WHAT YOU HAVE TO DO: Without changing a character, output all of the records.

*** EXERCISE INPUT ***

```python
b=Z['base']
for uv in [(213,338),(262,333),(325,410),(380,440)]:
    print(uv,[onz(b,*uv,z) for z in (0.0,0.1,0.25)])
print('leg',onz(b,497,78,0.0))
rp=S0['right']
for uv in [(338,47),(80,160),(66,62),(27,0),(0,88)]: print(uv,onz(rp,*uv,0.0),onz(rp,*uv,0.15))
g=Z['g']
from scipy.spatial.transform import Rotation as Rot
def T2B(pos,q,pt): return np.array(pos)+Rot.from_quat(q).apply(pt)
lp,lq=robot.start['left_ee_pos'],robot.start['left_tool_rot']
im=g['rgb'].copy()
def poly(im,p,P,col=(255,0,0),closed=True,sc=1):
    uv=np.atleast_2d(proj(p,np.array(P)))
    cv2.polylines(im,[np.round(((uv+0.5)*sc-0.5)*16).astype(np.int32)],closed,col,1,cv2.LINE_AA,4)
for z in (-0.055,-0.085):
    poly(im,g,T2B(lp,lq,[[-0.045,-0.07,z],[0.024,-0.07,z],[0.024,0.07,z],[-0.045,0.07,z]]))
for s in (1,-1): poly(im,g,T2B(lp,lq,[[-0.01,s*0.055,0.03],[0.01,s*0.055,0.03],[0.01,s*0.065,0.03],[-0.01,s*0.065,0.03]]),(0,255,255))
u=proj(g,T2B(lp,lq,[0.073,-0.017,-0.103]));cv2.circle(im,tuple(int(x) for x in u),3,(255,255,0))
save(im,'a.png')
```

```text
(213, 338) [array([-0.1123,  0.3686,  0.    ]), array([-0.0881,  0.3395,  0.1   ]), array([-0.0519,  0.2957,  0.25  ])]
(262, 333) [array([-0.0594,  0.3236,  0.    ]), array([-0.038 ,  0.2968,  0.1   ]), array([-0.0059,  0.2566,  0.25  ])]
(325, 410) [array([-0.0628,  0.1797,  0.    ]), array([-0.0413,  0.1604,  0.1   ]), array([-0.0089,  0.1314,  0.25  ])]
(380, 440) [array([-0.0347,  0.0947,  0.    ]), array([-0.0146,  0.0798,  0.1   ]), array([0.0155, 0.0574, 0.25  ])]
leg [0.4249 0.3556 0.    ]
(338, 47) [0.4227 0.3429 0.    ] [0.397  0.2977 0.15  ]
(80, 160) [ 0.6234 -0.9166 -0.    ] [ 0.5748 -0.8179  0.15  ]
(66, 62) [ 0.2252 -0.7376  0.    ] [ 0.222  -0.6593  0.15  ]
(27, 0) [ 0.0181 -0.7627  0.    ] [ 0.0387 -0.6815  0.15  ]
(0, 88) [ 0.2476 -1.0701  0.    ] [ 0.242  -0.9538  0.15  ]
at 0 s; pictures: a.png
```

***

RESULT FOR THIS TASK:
```python
b=Z['base']
for uv in [(213,338),(262,333),(325,410),(380,440)]:
    print(uv,[onz(b,*uv,z) for z in (0.0,0.1,0.25)])
print('leg',onz(b,497,78,0.0))
rp=S0['right']
for uv in [(338,47),(80,160),(66,62),(27,0),(0,88)]: print(uv,onz(rp,*uv,0.0),onz(rp,*uv,0.15))
g=Z['g']
from scipy.spatial.transform import Rotation as Rot
def T2B(pos,q,pt): return np.array(pos)+Rot.from_quat(q).apply(pt)
lp,lq=robot.start['left_ee_pos'],robot.start['left_tool_rot']
im=g['rgb'].copy()
def poly(im,p,P,col=(255,0,0),closed=True,sc=1):
    uv=np.atleast_2d(proj(p,np.array(P)))
    cv2.polylines(im,[np.round(((uv+0.5)*sc-0.5)*16).astype(np.int32)],closed,col,1,cv2.LINE_AA,4)
for z in (-0.055,-0.085):
    poly(im,g,T2B(lp,lq,[[-0.045,-0.07,z],[0.024,-0.07,z],[0.024,0.07,z],[-0.045,0.07,z]]))
for s in (1,-1): poly(im,g,T2B(lp,lq,[[-0.01,s*0.055,0.03],[0.01,s*0.055,0.03],[0.01,s*0.065,0.03],[-0.01,s*0.065,0.03]]),(0,255,255))
u=proj(g,T2B(lp,lq,[0.073,-0.017,-0.103]));cv2.circle(im,tuple(int(x) for x in u),3,(255,255,0))
save(im,'a.png')
```

```text
(213, 338) [array([-0.1123,  0.3686,  0.    ]), array([-0.0881,  0.3395,  0.1   ]), array([-0.0519,  0.2957,  0.25  ])]
(262, 333) [array([-0.0594,  0.3236,  0.    ]), array([-0.038 ,  0.2968,  0.1   ]), array([-0.0059,  0.2566,  0.25  ])]
(325, 410) [array([-0.0628,  0.1797,  0.    ]), array([-0.0413,  0.1604,  0.1   ]), array([-0.0089,  0.1314,  0.25  ])]
(380, 440) [array([-0.0347,  0.0947,  0.    ]), array([-0.0146,  0.0798,  0.1   ]), array([0.0155, 0.0574, 0.25  ])]
leg [0.4249 0.3556 0.    ]
(338, 47) [0.4227 0.3429 0.    ] [0.397  0.2977 0.15  ]
(80, 160) [ 0.6234 -0.9166 -0.    ] [ 0.5748 -0.8179  0.15  ]
(66, 62) [ 0.2252 -0.7376  0.    ] [ 0.222  -0.6593  0.15  ]
(27, 0) [ 0.0181 -0.7627  0.    ] [ 0.0387 -0.6815  0.15  ]
(0, 88) [ 0.2476 -1.0701  0.    ] [ 0.242  -0.9538  0.15  ]
at 0 s; pictures: a.png
```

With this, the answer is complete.